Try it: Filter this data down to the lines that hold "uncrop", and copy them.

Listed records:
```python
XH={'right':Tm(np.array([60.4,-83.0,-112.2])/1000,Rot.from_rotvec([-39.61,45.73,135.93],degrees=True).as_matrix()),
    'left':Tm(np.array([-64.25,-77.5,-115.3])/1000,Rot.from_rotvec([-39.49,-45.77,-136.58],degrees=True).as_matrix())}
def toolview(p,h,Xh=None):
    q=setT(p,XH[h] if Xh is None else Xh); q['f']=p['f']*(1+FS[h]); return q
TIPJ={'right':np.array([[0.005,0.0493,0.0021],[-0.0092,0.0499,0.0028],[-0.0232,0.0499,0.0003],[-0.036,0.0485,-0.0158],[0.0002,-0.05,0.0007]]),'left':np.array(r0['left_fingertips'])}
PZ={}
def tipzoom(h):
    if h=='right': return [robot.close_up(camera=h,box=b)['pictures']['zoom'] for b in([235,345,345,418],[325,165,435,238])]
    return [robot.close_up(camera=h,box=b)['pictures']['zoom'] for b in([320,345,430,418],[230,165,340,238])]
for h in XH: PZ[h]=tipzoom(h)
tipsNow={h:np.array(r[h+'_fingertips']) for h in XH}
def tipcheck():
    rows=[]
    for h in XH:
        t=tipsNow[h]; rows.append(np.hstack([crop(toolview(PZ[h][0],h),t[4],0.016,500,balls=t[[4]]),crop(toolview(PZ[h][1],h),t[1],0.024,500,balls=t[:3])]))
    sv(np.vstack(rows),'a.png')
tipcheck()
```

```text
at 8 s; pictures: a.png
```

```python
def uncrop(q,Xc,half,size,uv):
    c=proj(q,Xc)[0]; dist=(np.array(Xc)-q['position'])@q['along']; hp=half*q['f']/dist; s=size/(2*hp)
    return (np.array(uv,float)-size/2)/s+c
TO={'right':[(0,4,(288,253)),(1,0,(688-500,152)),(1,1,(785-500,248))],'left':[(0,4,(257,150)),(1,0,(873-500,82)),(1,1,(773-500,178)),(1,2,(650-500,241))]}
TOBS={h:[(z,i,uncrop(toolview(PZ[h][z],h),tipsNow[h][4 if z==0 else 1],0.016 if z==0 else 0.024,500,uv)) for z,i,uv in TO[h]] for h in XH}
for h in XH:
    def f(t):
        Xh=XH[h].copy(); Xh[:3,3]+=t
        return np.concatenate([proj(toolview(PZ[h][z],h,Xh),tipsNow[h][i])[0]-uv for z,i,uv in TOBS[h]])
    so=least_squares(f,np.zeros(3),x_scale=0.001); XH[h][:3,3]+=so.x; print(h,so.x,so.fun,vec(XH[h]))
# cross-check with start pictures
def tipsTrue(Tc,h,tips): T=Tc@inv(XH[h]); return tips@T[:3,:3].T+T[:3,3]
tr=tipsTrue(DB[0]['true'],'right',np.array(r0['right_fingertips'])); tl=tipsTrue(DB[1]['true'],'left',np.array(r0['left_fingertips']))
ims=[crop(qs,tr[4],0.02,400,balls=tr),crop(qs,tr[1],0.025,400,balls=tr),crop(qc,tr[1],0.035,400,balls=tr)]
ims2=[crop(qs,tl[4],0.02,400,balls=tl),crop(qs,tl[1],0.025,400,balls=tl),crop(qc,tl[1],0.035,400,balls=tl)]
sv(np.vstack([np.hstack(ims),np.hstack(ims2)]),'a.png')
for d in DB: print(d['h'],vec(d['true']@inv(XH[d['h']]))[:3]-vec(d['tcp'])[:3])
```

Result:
def uncrop(q,Xc,half,size,uv):
TOBS={h:[(z,i,uncrop(toolview(PZ[h][z],h),tipsNow[h][4 if z==0 else 1],0.016 if z==0 else 0.024,500,uv)) for z,i,uv in TO[h]] for h in XH}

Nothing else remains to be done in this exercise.